Question

Concentration of the $Ag^+$ ions in a saturated solution of $Ag_2C_2O_4$ is $2.2 \times 10^{-4}\, mol\, L^{-1}$ Solubility product of $Ag_2C_2O_4$ is :-

• A. $2.66 \times 10^{-12}$
• B. $4.5 \times 10^{-11}$
• C. $5.3 \times 10^{-12}$
• D. $2.42 \times 10^{-8}$

Answer 1

The Correct Option is C

 To solve this problem, we need to calculate the solubility product (K_sp) of silver oxalate, Ag₂C₂O₄, from the given concentration of Ag⁺ ions.

The dissolution of Ag₂C₂O₄ in water can be represented by the following equilibrium equation:

Ag_2C_2O_4(s) \rightleftharpoons 2Ag^+(aq) + C_2O_4^{2-}(aq)

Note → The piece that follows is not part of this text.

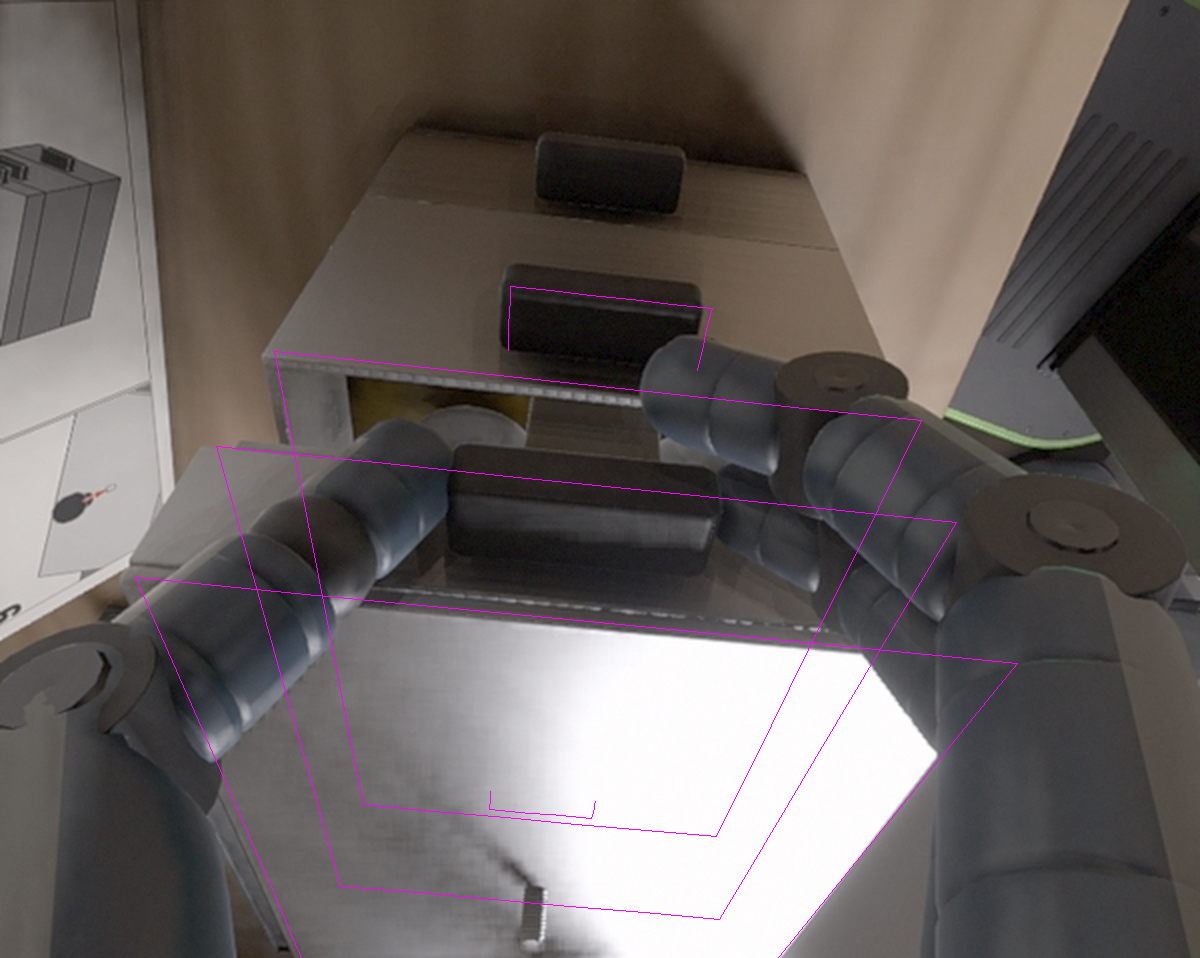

Let the solubility of Ag₂C₂O₄ be \(s\) mol/L. For each mole of Ag₂C₂O₄ that dissolves, 2 moles of Ag⁺ and 1 mole of C₂O₄^2- are produced. Therefore:

• Concentration of Ag⁺ ions = \(2s\)
• Concentration of C₂O₄^2- ions = \(s\)

We are given the concentration of Ag⁺ ions as \(2.2 \times 10^{-4}\, mol\, L^{-1}\). Therefore, we can write:

2s = 2.2 \times 10^{-4}

Solving for \(s\) gives:

s = \frac{2.2 \times 10^{-4}}{2} = 1.1 \times 10^{-4}\, mol\, L^{-1}

Now, we can calculate the solubility product K_sp:

K_{sp} = [Ag^+]^2 \times [C_2O_4^{2-}]

K_{sp} = (2s)^2 \times s

K_{sp} = (2.2 \times 10^{-4})^2 \times 1.1 \times 10^{-4}

Calculate K_sp:

K_{sp} = 4.84 \times 10^{-8} \times 1.1 \times 10^{-4}

K_{sp} = 5.324 \times 10^{-12}

Rounding to two significant figures gives us the solubility product as:

K_{sp} = 5.3 \times 10^{-12}

Thus, the correct answer is \(5.3 \times 10^{-12}\).